The Truth about Maori wards

Helen Clark's Labour Government (2001) introduced petition rights for Maori wards to protect voters against councils manipulating constitutional arrangements without mandates from their community.

When Local ElectoralAct (2001) introduced Maori wards because it involved changing the voting system to include the Maori roll, the same democratic constitutional safeguards were applied, mirroring Sections 27-34, which protected electors if councils decided to change the voting system between First Past the Post (FPP) and Single Transferable Vote (STV) without public consultation.

Maori ward petition rights, in Sections 19ZA to 19ZH of the Local Electoral Act, mirror those under Sections 27-34, enabling electors to challenge council's decision under district-wide referendum with five percent voter support, via a petition. Currently the result binds council for the next two elections.
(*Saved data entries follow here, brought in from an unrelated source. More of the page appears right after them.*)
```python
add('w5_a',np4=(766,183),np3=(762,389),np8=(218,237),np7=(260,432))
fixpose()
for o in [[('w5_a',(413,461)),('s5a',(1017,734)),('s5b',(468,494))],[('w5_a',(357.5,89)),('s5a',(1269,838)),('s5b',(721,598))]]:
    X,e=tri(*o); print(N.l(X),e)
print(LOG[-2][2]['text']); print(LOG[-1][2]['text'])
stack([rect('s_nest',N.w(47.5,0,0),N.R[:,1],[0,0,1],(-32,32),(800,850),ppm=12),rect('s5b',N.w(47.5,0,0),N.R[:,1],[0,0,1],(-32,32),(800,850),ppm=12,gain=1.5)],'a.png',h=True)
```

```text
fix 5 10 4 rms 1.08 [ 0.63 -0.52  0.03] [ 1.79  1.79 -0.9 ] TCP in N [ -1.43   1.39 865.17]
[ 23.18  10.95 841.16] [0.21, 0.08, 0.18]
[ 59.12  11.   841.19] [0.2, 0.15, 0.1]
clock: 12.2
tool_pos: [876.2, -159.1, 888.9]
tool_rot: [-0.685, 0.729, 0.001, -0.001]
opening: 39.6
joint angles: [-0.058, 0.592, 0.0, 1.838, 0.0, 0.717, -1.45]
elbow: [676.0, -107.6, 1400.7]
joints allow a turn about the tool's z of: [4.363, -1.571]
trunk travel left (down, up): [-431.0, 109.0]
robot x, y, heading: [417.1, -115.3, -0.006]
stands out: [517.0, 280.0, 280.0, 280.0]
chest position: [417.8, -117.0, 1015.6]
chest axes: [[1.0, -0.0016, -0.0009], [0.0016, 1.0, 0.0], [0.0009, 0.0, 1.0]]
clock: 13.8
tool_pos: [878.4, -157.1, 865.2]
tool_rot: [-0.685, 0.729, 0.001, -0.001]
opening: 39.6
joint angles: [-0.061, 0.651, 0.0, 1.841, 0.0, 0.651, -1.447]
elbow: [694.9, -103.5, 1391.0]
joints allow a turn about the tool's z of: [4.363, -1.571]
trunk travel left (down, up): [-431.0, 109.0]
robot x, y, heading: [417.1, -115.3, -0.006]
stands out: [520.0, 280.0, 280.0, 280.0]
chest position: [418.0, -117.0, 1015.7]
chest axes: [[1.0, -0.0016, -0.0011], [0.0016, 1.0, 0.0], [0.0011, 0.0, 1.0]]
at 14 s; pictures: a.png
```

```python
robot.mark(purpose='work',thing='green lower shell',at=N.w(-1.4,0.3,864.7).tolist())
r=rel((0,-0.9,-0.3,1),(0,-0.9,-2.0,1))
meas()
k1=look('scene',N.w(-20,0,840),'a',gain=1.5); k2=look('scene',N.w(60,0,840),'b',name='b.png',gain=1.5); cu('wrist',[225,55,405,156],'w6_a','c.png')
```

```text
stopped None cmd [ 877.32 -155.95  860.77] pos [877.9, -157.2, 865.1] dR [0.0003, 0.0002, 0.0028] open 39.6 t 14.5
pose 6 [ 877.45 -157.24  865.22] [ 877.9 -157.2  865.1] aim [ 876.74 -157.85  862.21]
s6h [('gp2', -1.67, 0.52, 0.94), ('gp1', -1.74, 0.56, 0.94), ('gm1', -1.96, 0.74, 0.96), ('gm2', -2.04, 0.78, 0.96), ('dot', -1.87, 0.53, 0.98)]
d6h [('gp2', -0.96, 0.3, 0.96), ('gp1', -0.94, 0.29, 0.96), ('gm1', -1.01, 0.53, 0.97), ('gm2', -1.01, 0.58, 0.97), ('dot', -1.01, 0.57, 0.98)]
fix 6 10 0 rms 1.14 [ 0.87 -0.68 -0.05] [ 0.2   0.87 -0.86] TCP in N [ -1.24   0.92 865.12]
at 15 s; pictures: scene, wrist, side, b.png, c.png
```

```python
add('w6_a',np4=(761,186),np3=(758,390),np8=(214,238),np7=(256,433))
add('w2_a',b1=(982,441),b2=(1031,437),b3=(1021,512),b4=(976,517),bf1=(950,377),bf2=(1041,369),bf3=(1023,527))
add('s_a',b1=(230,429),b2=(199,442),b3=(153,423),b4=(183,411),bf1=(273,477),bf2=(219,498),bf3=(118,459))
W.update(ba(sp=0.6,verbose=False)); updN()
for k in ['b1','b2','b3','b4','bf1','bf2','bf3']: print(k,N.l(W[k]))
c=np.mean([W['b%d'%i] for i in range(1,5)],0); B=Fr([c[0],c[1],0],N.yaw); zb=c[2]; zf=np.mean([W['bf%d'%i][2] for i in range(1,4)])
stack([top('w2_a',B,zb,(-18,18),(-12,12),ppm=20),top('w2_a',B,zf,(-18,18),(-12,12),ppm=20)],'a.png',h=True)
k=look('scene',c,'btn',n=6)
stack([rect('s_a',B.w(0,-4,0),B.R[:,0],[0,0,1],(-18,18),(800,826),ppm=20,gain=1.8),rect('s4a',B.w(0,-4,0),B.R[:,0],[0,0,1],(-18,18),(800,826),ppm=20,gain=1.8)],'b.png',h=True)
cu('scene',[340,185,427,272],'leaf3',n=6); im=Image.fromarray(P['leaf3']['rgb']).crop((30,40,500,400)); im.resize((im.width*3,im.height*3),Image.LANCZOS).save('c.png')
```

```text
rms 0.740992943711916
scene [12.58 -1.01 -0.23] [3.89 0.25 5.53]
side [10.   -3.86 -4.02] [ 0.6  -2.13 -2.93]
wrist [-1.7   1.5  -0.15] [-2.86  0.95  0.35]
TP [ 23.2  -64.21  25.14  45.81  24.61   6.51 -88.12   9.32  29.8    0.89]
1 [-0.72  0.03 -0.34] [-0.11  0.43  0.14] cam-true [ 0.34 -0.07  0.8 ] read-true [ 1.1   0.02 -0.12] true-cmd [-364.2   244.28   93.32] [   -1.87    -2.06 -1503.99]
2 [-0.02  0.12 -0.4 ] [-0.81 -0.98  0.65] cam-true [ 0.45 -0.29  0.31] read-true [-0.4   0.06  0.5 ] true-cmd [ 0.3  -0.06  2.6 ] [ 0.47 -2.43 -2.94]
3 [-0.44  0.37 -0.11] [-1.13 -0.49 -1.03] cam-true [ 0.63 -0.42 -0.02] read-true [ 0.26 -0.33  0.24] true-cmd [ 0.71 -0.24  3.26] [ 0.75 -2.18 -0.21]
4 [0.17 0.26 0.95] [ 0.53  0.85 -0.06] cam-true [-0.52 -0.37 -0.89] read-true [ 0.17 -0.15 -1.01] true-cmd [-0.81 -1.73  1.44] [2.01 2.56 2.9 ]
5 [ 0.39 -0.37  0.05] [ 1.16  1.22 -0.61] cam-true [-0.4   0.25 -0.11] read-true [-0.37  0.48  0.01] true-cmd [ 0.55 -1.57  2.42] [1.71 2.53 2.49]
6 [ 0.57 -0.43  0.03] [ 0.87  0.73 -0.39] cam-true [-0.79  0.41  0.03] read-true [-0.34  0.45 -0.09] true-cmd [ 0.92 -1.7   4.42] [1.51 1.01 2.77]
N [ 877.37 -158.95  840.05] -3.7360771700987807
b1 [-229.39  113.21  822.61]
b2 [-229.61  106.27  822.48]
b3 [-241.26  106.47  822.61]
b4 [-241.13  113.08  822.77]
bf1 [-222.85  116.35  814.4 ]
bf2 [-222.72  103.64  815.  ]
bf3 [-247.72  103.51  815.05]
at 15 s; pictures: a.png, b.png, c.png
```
Helen Clark's ‘direct-democracy' veto only applies in situations where councils change voting systems without community consultation by switching between FPP and STV voting, or introducing Maori wards.

If councils decide to change ward boundaries, amalgamate wards, or remove wards entirely to have councillors elected ‘at large', the voting system wouldn't be changed so no petition rights.

Under NZ democracy it's unconstitutional for governing bodies to change voting systems without public consultation -that's why Helen Clark introduced petition safeguards protecting Kiwis' democratic rights and that's what Minister Mahuta and Maori sovereignty activists now want scrapped.